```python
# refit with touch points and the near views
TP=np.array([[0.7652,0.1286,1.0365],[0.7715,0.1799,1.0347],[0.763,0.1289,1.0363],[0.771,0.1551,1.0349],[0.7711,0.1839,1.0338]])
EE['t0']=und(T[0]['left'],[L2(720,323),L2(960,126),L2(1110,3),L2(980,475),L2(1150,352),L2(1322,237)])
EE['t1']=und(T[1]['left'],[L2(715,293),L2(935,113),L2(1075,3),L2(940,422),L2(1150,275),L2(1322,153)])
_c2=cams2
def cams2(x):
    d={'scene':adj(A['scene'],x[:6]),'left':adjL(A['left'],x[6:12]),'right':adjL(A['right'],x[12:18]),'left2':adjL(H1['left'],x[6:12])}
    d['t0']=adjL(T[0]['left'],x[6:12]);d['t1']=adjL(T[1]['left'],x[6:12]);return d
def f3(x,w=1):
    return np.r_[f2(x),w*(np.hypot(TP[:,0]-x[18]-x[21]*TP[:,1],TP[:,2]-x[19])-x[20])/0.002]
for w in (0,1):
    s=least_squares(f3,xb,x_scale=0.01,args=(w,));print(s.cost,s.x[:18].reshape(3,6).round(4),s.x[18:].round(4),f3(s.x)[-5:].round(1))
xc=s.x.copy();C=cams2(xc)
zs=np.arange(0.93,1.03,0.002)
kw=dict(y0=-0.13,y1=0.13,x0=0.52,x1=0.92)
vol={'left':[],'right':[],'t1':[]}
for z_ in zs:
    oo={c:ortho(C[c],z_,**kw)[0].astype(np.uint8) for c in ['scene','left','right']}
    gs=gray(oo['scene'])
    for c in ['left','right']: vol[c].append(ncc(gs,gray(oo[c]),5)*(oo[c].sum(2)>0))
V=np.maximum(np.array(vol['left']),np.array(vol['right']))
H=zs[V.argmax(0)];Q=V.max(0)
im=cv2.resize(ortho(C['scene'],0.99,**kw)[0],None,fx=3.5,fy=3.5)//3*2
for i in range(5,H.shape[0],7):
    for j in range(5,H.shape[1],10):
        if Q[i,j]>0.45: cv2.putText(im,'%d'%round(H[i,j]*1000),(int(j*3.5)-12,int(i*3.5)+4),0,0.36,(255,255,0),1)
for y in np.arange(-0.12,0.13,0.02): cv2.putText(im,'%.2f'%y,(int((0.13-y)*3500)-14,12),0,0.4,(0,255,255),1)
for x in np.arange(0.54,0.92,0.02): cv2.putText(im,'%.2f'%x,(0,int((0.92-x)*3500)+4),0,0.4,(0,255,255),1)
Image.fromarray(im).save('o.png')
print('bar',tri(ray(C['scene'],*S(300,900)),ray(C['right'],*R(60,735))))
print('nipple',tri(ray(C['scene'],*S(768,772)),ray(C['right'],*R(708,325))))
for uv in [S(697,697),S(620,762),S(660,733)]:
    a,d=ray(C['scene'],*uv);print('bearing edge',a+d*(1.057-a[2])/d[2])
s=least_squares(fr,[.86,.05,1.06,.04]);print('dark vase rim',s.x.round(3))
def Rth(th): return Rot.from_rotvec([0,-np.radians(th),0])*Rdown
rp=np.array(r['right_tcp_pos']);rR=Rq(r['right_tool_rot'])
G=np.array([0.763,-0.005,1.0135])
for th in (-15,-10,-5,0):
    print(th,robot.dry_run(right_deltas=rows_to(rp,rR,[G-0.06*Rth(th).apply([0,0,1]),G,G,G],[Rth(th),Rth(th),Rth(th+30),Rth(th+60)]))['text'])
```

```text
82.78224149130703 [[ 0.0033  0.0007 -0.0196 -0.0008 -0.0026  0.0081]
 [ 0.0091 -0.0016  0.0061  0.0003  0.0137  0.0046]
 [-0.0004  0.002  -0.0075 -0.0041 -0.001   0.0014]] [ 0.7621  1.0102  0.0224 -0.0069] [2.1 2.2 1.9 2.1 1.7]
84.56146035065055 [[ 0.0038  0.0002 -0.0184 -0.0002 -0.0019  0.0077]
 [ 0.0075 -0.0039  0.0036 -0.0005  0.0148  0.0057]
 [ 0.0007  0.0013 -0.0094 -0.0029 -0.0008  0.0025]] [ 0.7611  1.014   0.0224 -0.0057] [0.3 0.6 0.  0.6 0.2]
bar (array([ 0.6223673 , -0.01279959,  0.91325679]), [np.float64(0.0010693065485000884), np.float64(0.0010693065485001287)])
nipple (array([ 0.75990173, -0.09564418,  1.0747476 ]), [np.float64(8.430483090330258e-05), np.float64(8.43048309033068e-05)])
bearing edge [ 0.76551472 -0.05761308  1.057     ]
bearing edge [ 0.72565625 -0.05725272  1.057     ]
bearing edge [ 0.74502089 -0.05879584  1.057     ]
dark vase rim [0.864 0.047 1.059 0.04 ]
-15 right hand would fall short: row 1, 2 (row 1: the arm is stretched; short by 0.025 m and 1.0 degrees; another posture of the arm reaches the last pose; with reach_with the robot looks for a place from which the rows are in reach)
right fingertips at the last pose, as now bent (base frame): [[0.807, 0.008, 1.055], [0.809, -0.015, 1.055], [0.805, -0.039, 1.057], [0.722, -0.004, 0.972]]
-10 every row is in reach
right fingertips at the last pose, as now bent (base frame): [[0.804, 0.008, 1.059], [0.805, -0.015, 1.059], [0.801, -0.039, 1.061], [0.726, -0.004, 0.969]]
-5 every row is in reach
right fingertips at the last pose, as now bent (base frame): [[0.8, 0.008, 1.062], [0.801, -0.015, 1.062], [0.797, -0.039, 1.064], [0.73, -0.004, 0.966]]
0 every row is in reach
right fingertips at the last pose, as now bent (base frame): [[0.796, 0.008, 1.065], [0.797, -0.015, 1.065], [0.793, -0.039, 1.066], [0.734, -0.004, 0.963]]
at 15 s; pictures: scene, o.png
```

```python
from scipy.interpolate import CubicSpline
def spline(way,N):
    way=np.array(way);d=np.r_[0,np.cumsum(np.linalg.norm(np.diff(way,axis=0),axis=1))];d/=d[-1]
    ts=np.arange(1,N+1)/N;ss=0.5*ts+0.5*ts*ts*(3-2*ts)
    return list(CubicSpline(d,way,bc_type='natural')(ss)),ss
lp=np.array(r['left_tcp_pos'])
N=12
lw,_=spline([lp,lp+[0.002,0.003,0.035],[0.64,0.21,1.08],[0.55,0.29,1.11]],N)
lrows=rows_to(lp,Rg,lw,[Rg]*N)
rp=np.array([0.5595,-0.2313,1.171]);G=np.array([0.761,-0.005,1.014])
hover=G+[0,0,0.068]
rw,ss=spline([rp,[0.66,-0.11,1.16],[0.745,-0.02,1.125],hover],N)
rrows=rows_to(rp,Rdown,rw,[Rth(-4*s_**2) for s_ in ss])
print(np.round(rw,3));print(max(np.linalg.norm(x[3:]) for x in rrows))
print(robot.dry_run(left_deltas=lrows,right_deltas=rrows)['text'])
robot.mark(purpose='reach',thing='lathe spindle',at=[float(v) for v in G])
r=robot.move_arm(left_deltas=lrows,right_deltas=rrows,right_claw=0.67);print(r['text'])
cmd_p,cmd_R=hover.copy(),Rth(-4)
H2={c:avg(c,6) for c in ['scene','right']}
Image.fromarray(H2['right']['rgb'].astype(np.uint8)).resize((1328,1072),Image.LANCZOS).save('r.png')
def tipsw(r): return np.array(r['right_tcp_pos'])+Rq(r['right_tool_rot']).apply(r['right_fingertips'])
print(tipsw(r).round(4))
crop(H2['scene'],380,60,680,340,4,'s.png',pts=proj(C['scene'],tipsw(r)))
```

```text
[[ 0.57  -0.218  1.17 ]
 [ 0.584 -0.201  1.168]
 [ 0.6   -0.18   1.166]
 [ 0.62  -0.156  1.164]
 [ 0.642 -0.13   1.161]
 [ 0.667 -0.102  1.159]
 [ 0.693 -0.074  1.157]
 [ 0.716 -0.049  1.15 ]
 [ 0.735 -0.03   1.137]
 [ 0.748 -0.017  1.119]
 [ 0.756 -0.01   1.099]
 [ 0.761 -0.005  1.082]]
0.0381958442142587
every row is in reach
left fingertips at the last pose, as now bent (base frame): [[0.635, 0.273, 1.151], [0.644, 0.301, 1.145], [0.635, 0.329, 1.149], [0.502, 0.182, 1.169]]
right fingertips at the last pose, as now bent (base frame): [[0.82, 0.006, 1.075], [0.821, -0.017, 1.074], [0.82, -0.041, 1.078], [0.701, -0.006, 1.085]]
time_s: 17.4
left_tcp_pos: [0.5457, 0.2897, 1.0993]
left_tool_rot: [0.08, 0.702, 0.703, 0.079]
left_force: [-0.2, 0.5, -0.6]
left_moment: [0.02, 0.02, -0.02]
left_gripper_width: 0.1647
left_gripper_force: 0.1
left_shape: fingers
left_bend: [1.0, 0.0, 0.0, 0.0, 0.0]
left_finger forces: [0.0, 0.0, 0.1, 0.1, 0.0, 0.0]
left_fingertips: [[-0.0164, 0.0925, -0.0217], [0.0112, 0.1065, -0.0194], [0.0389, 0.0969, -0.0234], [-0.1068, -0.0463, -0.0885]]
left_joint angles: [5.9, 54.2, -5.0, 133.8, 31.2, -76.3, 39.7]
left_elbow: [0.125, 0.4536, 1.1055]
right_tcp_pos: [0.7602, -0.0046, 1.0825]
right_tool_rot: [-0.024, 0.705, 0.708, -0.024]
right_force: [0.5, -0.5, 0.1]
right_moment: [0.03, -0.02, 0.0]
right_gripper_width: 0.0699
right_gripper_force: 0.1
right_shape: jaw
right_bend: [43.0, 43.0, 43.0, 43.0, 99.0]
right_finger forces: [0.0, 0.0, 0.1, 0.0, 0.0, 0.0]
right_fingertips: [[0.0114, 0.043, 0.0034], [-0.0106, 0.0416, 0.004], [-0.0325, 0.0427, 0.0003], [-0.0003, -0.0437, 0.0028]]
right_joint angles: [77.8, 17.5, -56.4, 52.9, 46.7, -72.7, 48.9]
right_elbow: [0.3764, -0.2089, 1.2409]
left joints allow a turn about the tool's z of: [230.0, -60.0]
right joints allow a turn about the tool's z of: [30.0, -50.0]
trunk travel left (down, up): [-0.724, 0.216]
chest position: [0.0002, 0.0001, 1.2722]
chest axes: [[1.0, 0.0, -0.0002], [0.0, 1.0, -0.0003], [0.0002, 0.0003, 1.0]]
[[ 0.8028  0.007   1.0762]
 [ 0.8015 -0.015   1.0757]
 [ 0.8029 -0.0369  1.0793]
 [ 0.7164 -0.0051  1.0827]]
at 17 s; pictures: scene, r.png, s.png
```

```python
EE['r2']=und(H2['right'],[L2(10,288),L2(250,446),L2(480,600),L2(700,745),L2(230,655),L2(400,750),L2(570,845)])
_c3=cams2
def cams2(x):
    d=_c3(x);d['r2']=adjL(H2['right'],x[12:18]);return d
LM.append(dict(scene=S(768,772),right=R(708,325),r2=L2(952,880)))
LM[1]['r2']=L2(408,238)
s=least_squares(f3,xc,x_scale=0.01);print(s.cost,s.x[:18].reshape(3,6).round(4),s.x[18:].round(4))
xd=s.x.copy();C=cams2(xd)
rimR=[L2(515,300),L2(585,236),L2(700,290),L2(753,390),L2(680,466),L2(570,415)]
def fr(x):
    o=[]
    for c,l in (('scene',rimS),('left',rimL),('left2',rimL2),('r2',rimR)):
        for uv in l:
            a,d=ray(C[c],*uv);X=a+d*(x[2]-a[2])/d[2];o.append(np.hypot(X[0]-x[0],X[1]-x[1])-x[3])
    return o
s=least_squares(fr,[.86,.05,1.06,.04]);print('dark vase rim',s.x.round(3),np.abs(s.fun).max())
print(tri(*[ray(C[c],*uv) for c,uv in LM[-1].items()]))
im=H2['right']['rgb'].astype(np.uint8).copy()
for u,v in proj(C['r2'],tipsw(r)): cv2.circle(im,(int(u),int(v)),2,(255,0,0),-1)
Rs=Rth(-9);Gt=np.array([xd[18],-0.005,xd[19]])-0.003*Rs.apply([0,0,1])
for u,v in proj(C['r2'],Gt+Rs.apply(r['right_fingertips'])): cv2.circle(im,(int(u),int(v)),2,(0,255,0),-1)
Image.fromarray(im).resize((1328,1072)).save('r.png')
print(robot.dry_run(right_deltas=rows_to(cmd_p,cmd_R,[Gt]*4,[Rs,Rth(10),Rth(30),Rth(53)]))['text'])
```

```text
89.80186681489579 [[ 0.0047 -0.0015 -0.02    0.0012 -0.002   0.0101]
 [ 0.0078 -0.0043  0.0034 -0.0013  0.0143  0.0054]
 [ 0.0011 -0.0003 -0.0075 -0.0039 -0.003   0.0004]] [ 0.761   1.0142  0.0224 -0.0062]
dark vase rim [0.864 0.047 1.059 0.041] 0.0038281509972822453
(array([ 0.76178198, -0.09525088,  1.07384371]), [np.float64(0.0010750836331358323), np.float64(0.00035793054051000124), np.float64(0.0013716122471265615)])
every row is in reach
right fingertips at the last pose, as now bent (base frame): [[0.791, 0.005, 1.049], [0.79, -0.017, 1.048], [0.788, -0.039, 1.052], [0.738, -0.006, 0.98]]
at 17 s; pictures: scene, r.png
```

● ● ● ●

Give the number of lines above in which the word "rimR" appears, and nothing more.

2